Carson Benge, the Mets’ most recent first-round pick, has been one of the best hitters in all of Minor League Baseball — and that’s not an exaggeration.

“I feel like I’ve just been putting good swings on balls,” Benge said. “I’ve been doing it all season, but I feel like I’ve just trusted my swing and it’s been paying off.”

At the time of writing, Benge has the third-highest wRC+ of all minor leaguers with at least 150 plate appearances. He only trails Mike Sirota of the Dodgers and Jacob Reimer, his teammate, who was the subject of The Brooklyn Cyclones Report a few weeks ago.

After being selected with the No. 19 overall pick in the 2024 MLB Draft, Benge made his professional baseball debut last season for Single-A St. Lucie. He played well in limited action, hitting .273/.420/.436/.856 with two home runs and three doubles in 15 games.

He started the 2025 season with High-A Brooklyn and scuffled very briefly out of the gates, hitting just .200 with a .574 OPS through his first 12 games. Then, the tear started.

“I think at the beginning he was taking too many pitches early in the count, that he knows that he needs to pull the trigger,” Cyclones manager Gilbert Gómez said. “I think right now he feels like he’s in a good spot mechanically, getting ready early, making sure that he’s thinking ‘go’ every time rather than ‘let me see a pitch.’”

On April 23rd, Benge was on base twice, the next day four times, and the day after that he hit his first home run of the season — an opposite field grand slam in a two-hit effort. He has a reputation as a hitter who is adept at going to the opposite field, and fellow Cyclones outfielder Eli Serrano III has said that about him in the past.

“The ball’s thrown away, I like to take it the other way, so,” Benge said. “It’s about as simple as it gets.”

He kept hitting after the grand slam, racking up four more multi-hit games before seeing his seven-game hitting streak snapped on May 2. That would be the first of just two games in the first four weeks of May where Benge failed to reach base, and one of just six games where he failed to record a hit.

Since April 23, Benge is hitting .353/.485/.627/1.112 with four home runs, four triples, eight doubles, and more walks than strikeouts in 28 games.
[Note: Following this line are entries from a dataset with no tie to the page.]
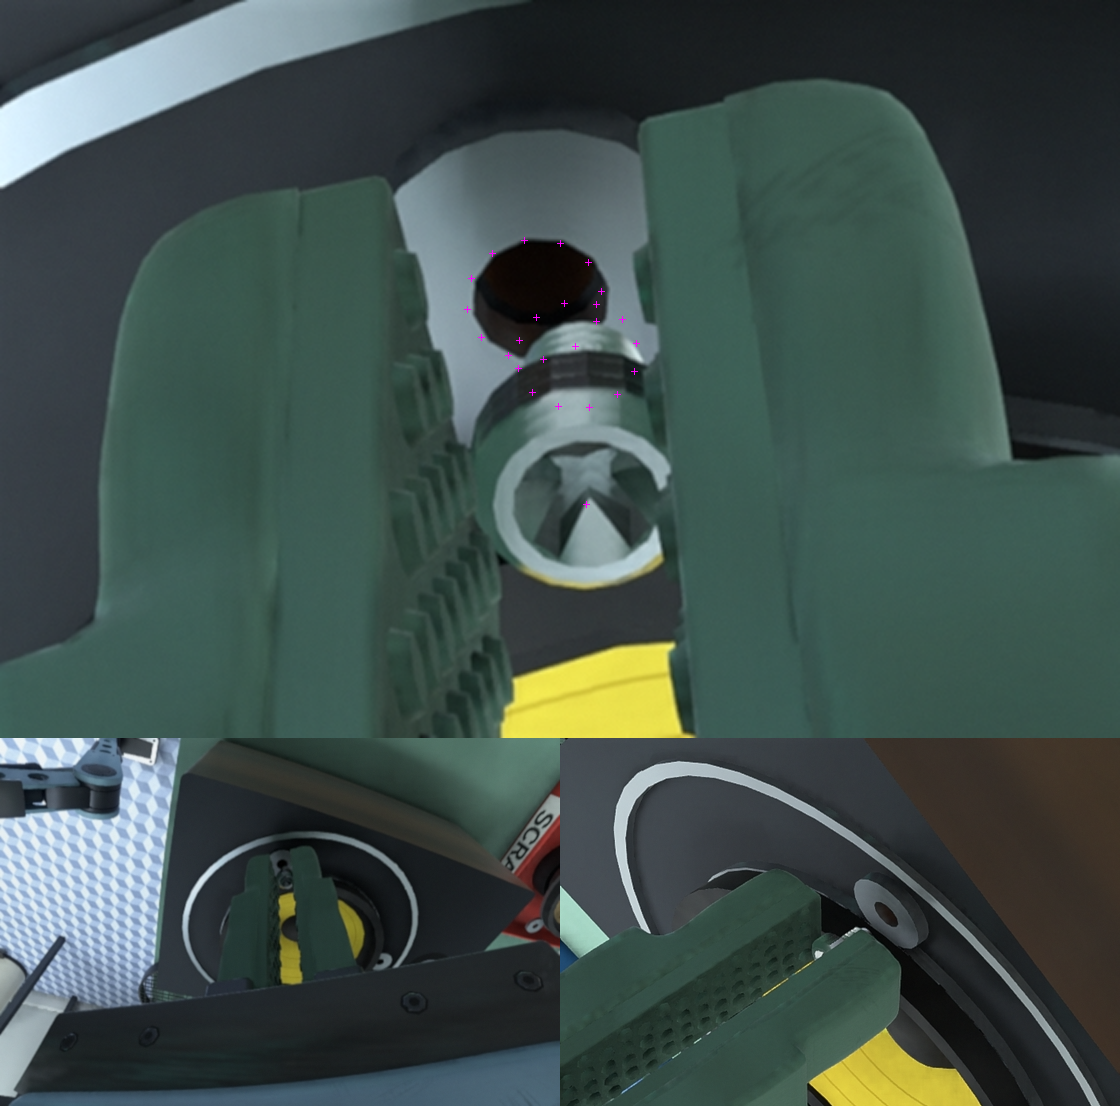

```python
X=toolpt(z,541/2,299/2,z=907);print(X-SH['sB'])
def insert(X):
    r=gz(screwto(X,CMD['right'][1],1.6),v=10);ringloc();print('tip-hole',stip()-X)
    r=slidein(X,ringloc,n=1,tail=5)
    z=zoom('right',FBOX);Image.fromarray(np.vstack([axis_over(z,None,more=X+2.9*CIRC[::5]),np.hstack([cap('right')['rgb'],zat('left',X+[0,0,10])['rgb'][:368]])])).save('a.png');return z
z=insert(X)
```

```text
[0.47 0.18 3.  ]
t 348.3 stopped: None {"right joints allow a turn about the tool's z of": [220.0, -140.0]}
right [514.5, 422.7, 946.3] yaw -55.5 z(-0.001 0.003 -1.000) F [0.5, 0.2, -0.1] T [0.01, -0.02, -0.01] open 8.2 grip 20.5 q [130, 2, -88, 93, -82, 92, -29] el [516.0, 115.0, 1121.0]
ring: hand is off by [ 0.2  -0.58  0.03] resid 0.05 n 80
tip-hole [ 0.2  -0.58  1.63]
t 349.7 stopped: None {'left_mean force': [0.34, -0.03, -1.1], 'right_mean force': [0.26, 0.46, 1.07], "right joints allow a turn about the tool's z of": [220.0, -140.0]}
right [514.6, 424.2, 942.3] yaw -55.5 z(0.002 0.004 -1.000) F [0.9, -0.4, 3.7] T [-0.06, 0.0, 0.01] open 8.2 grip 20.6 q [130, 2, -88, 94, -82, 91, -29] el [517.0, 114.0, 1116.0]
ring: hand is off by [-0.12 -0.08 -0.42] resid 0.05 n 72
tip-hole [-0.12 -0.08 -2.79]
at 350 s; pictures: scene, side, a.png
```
He’s even hitting at Maimonides Park, a notoriously difficult park for left-hand hitters like Benge to hit in. In 18 home games this season, Benge is hitting .308 with a .917 OPS, by far the highest of any of Brooklyn’s lefties.

He was drafted on the back of his all-around hitting profile, with great bat-to-ball skills and above-average power potential, but also because there was maybe some more untapped potential sitting there.

Benge was a finalist for the 2024 John Olerud Two-Way Player of the Year Award, given to the top two-way player in college baseball. He hit .335 with a 1.109 OPS and 18 home runs for the Oklahoma State Cowboys in 2024, but was also one of their most effective pitchers.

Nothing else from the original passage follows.